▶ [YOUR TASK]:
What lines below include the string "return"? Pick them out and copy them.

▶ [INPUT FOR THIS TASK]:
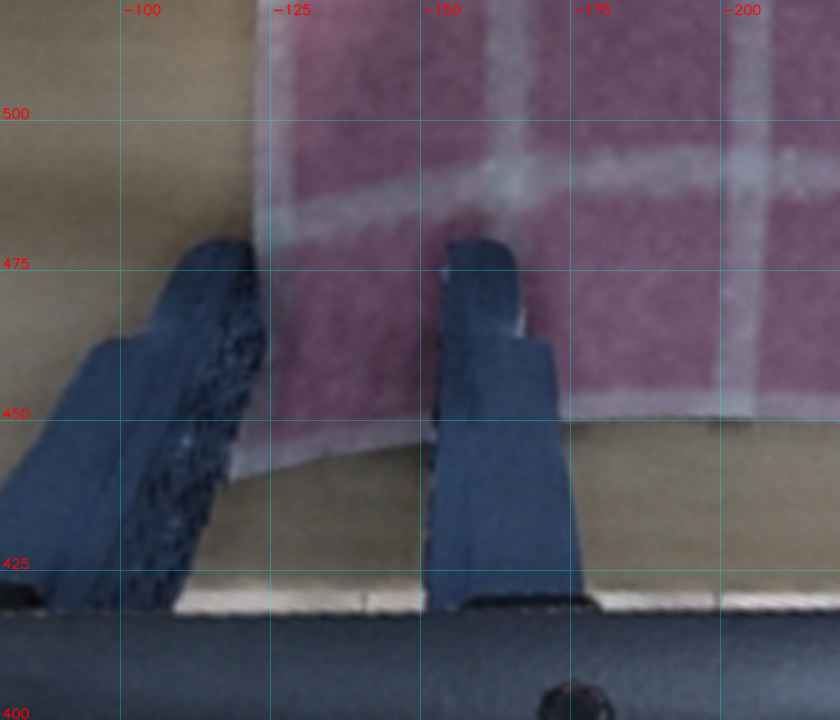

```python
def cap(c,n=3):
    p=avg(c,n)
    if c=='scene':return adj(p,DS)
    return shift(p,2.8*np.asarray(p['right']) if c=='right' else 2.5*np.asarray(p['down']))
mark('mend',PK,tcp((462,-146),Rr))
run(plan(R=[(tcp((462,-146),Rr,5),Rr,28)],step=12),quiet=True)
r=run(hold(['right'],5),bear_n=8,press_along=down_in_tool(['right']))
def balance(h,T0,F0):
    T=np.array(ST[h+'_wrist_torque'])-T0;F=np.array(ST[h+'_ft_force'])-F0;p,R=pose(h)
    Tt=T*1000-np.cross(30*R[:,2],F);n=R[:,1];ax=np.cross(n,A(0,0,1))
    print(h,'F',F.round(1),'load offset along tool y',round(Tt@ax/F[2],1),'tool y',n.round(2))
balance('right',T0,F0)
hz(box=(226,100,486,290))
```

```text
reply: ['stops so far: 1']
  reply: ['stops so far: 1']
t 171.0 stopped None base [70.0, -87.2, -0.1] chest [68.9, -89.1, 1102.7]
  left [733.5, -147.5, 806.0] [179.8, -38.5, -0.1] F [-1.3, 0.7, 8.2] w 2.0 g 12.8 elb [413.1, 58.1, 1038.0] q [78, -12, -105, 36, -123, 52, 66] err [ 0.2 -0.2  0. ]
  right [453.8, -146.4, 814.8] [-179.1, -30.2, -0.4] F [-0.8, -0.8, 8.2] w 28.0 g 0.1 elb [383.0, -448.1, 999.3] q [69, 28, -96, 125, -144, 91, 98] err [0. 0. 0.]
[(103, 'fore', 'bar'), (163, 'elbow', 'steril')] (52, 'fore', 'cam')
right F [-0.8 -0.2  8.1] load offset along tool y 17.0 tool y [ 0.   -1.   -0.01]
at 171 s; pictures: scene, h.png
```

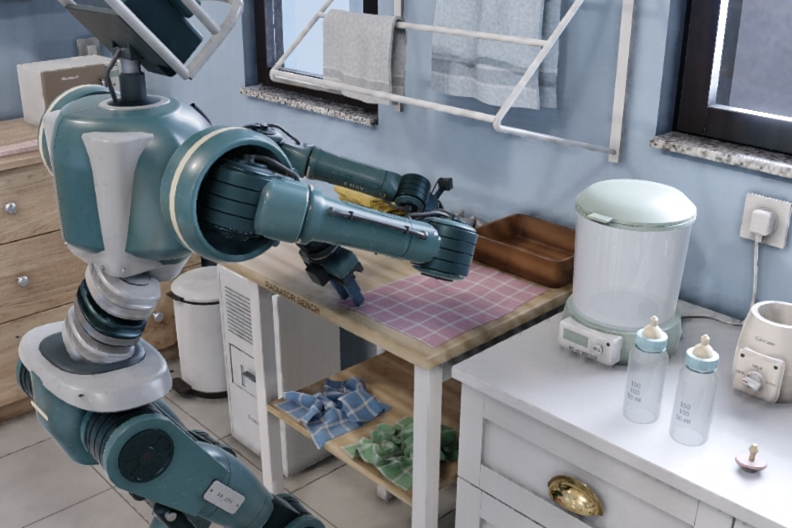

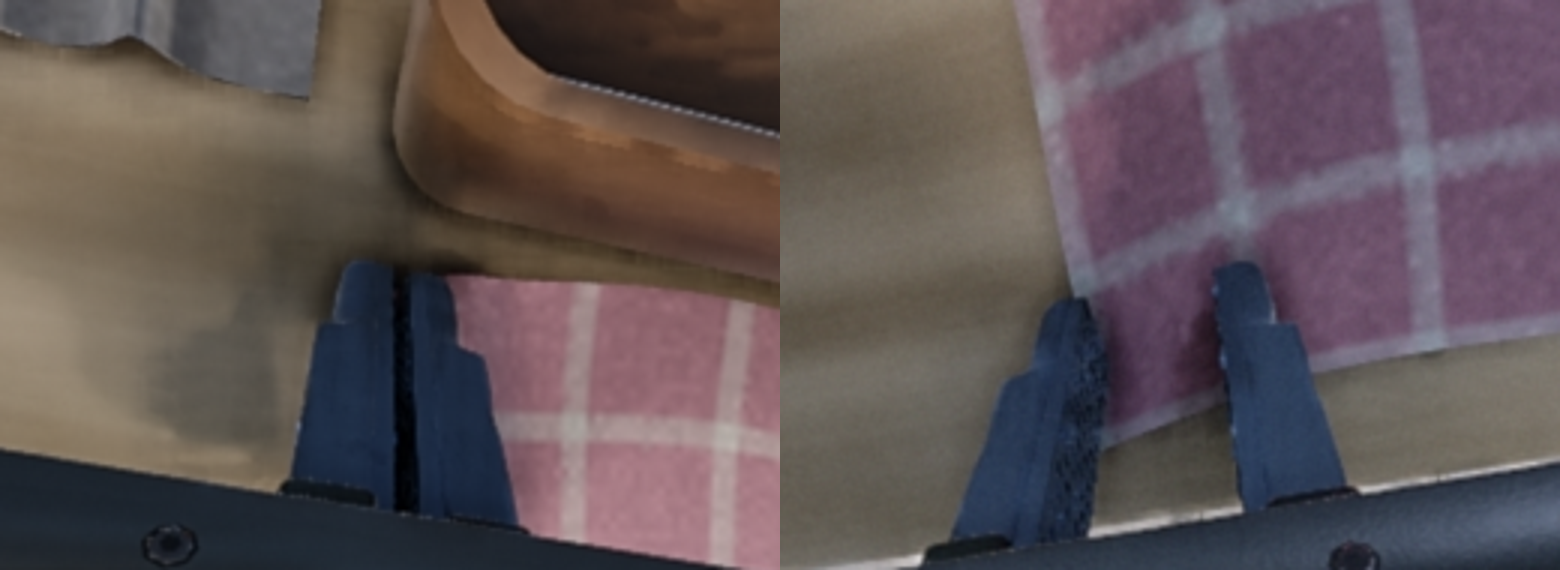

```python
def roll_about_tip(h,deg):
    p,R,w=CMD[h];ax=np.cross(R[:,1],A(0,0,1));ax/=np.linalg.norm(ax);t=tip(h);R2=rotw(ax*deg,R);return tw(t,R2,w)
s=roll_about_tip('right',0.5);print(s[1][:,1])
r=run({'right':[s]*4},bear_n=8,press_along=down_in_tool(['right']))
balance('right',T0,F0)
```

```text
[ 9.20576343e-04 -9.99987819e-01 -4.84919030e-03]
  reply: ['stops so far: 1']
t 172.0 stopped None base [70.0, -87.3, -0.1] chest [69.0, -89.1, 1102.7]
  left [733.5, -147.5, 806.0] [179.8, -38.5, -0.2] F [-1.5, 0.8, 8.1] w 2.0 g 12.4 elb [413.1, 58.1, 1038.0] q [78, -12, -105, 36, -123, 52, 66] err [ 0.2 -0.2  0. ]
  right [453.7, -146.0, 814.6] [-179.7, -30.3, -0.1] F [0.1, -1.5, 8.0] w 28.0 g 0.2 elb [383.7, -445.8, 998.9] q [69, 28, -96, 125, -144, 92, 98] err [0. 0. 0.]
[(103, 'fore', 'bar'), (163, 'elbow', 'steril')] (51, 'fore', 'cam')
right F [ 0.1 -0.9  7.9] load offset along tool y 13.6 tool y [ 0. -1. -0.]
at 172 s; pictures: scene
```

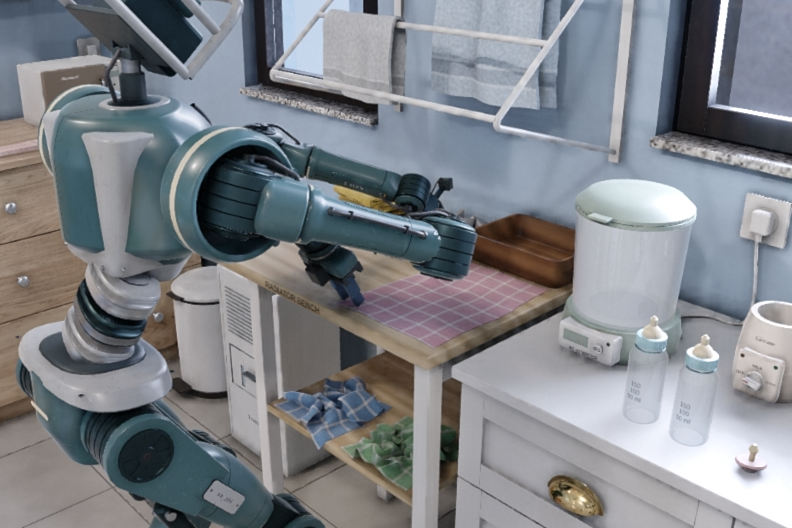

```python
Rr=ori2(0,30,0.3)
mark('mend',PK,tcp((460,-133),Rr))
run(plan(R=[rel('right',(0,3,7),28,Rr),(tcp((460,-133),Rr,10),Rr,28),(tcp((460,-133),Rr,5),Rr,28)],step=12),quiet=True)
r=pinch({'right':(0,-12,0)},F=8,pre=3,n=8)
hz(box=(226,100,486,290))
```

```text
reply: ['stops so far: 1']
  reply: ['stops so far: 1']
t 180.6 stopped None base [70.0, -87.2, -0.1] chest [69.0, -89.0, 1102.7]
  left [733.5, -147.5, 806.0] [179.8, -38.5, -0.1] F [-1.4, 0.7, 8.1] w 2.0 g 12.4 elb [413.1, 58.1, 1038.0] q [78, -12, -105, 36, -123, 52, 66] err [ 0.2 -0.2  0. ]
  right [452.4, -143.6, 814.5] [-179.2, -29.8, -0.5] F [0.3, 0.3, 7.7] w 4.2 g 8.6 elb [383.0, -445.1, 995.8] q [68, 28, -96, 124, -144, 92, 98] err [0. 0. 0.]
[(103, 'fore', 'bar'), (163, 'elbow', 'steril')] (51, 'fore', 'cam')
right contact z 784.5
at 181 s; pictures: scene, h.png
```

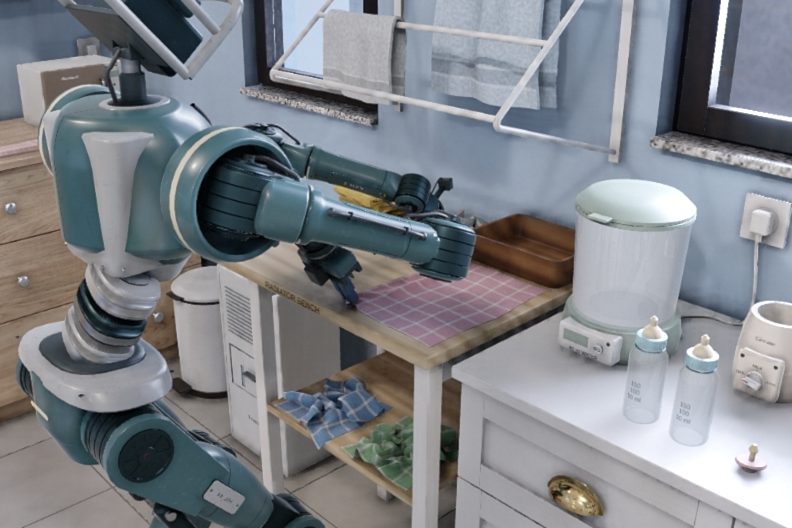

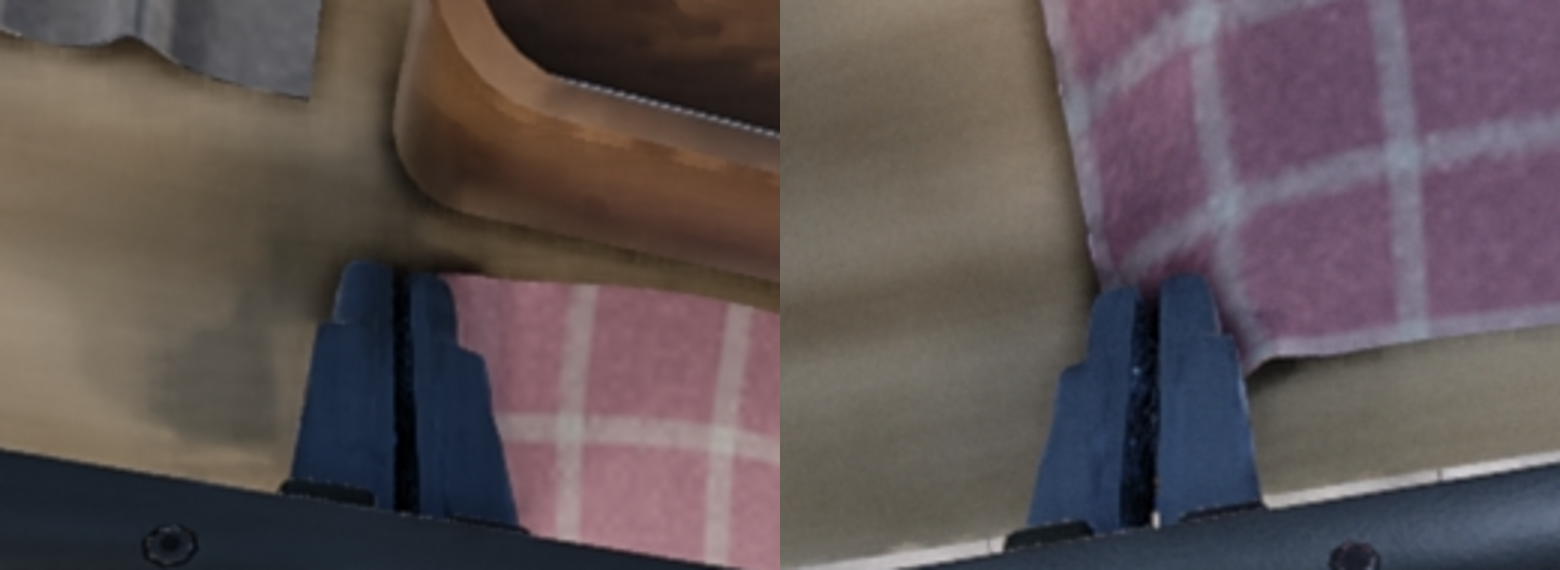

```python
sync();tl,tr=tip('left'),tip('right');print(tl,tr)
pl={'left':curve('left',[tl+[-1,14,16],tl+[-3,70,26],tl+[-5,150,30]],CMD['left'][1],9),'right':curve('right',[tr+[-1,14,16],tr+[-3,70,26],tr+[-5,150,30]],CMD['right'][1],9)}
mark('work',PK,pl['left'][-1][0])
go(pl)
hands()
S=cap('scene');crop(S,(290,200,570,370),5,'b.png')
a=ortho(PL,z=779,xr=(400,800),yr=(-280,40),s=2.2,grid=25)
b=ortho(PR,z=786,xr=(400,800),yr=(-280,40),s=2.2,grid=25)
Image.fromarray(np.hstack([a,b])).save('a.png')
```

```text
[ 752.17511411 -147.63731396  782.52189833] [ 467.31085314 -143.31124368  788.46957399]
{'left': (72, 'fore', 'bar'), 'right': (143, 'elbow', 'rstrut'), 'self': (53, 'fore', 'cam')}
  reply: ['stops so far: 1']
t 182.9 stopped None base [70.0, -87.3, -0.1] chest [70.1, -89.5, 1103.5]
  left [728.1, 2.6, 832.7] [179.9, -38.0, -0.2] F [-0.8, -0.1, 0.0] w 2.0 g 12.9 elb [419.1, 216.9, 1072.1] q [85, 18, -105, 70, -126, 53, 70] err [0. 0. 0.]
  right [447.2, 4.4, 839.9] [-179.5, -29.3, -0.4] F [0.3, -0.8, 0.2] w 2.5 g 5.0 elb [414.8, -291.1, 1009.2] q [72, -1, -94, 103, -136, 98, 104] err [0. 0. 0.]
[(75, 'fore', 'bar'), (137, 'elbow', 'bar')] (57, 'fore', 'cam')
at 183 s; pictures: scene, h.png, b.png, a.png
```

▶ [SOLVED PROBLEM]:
    if c=='scene':return adj(p,DS)
    return shift(p,2.8*np.asarray(p['right']) if c=='right' else 2.5*np.asarray(p['down']))
    p,R,w=CMD[h];ax=np.cross(R[:,1],A(0,0,1));ax/=np.linalg.norm(ax);t=tip(h);R2=rotw(ax*deg,R);return tw(t,R2,w)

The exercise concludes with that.